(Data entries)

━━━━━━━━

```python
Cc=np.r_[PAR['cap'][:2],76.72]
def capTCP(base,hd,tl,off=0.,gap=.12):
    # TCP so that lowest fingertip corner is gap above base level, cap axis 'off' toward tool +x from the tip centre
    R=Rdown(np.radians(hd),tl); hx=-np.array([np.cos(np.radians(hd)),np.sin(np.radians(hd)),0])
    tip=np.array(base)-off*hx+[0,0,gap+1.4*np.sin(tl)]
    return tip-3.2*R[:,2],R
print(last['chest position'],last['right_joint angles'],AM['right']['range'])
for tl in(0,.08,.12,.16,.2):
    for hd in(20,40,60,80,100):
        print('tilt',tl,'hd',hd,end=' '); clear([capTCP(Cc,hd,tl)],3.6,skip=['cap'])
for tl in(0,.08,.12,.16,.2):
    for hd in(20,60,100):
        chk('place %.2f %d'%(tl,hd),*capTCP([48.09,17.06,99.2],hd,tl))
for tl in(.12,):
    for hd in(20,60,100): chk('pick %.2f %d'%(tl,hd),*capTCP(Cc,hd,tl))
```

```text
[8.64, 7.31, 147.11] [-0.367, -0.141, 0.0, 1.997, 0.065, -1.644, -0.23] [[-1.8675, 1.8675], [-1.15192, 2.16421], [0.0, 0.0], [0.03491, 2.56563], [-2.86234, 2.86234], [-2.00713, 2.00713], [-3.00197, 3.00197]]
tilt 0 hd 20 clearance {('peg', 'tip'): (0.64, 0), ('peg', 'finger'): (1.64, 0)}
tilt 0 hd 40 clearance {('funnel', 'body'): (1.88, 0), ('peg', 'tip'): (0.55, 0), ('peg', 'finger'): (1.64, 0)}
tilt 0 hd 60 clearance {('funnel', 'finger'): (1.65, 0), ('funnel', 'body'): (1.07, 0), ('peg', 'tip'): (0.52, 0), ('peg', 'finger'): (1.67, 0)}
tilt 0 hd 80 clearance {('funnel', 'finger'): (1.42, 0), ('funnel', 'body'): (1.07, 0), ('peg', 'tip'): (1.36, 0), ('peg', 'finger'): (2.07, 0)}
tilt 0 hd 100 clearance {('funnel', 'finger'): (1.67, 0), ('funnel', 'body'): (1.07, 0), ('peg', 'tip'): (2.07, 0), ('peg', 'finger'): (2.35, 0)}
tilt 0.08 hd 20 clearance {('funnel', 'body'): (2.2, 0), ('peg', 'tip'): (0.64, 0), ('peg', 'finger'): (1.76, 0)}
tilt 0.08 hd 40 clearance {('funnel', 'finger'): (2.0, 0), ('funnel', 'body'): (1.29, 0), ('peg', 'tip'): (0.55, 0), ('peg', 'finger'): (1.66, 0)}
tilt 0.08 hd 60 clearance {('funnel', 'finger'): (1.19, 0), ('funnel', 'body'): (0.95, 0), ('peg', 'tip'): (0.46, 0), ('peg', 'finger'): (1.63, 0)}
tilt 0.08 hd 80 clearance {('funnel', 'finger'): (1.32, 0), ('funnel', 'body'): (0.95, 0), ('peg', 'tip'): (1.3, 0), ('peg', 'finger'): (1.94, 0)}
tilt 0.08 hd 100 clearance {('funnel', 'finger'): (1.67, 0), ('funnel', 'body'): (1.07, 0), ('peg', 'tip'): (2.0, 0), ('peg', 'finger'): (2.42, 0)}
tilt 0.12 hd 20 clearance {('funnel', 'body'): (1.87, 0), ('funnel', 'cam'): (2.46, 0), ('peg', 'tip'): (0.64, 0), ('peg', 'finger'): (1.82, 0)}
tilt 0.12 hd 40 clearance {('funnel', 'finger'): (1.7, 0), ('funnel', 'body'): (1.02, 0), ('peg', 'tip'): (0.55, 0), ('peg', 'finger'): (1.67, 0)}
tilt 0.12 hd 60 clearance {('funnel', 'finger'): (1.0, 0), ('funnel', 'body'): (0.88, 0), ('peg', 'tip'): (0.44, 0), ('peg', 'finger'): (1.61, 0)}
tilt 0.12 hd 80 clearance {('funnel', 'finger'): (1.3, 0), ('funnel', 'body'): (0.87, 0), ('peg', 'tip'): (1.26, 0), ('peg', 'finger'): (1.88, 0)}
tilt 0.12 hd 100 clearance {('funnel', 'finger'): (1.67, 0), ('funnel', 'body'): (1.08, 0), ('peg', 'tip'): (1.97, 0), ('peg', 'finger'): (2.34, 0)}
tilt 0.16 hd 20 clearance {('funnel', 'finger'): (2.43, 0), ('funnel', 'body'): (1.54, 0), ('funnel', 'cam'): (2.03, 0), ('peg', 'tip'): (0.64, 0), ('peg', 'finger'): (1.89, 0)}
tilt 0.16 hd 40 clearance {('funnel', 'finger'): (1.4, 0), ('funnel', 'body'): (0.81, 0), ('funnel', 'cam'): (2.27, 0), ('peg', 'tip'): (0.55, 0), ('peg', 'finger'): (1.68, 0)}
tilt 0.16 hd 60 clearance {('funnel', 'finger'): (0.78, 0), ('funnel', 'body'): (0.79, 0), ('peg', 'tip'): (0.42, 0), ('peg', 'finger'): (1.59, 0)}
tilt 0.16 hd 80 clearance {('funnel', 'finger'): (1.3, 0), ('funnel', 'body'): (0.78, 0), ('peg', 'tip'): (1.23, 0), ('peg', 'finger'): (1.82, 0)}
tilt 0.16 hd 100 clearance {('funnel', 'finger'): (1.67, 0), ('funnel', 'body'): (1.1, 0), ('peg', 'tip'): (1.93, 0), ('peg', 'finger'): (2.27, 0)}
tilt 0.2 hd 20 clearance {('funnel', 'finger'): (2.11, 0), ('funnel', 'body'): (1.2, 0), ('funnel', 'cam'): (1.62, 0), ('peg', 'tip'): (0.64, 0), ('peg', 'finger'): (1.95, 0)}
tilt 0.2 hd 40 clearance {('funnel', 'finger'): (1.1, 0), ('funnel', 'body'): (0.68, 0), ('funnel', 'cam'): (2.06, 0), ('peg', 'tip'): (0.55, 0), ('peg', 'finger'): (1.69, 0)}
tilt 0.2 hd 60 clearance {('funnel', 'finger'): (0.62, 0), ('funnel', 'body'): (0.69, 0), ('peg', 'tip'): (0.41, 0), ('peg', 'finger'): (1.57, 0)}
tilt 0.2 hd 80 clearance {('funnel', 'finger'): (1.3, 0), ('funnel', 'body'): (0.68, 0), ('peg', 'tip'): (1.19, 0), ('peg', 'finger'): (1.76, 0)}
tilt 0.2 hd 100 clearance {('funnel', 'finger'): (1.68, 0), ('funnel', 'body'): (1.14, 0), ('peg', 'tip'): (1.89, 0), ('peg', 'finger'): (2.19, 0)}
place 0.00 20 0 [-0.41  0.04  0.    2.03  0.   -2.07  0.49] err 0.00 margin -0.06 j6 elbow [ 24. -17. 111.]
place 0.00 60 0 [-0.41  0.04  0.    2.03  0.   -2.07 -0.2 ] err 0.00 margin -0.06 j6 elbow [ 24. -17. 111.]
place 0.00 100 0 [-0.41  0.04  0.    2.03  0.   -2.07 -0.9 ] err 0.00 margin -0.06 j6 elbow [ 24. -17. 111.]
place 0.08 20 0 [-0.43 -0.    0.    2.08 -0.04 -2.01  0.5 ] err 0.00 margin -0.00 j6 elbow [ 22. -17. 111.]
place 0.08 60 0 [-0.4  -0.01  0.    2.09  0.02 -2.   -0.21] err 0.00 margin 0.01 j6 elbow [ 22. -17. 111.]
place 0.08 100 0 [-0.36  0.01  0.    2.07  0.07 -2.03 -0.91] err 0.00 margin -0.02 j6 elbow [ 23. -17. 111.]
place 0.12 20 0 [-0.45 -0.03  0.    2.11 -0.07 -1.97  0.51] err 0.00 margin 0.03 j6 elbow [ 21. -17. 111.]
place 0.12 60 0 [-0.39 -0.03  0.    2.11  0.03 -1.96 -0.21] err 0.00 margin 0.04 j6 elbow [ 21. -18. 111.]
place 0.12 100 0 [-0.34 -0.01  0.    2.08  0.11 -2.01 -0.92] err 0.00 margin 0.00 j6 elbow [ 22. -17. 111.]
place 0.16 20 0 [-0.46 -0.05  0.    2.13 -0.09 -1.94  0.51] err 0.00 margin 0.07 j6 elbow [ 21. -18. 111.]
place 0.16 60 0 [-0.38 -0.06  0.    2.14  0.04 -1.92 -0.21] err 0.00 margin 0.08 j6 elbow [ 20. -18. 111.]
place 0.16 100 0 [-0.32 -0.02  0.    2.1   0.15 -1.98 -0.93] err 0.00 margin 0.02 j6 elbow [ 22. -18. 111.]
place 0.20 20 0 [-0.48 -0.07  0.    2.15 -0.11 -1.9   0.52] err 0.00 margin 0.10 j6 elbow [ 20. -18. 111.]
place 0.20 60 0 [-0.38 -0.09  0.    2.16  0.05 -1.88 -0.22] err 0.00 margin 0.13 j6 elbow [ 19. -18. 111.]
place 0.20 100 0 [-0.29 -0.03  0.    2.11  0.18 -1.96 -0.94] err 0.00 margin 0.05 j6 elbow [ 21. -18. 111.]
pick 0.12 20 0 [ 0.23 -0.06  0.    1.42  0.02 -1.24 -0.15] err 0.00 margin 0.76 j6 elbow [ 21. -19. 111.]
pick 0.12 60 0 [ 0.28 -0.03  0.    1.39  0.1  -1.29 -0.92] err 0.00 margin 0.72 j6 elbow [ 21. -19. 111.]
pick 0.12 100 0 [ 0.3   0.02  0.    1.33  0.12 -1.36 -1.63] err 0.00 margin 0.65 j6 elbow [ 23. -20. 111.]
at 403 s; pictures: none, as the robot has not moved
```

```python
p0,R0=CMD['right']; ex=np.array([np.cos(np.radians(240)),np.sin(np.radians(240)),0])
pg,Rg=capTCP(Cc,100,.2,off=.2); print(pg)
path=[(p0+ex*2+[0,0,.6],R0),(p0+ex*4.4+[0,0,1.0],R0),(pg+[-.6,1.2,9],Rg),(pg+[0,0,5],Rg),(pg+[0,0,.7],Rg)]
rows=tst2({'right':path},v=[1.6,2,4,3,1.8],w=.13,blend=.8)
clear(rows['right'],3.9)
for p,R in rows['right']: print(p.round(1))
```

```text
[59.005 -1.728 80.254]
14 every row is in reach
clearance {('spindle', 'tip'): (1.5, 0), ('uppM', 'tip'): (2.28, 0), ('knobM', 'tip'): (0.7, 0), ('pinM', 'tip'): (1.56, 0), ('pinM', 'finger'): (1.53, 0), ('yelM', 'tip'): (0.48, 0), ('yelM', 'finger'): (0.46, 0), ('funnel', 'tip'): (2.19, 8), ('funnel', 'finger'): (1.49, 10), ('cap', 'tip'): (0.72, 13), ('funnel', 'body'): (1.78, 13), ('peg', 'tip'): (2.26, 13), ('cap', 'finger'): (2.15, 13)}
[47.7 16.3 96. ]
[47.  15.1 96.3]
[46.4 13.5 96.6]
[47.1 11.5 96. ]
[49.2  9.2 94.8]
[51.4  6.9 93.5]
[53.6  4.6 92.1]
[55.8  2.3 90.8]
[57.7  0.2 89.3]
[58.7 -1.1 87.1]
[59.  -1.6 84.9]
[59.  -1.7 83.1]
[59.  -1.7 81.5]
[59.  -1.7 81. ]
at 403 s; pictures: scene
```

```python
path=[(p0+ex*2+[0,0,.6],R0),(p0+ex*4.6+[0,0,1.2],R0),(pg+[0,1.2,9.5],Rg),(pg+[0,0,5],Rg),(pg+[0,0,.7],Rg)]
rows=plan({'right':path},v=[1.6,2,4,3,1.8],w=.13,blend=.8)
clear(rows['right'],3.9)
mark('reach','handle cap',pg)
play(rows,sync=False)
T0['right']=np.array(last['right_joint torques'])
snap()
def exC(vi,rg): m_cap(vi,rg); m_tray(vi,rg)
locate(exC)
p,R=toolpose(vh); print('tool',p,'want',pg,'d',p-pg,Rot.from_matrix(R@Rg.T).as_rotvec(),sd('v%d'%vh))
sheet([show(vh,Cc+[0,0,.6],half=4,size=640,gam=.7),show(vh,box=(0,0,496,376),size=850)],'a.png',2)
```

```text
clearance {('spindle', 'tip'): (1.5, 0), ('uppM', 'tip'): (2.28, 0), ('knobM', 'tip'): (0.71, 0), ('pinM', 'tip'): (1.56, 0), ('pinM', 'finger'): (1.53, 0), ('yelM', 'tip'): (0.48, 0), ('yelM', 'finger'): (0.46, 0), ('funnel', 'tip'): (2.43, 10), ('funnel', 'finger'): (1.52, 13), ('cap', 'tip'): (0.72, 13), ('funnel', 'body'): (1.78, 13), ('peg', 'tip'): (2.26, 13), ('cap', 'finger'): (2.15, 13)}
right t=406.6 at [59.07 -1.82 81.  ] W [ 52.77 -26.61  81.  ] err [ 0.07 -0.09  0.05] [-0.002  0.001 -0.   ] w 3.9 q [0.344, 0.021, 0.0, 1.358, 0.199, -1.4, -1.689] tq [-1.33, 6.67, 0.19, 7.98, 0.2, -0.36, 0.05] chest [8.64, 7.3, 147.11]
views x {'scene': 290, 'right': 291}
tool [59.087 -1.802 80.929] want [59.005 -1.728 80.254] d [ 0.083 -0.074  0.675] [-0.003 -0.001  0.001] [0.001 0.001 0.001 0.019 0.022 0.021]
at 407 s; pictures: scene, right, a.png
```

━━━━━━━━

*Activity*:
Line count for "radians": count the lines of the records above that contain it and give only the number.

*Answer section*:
2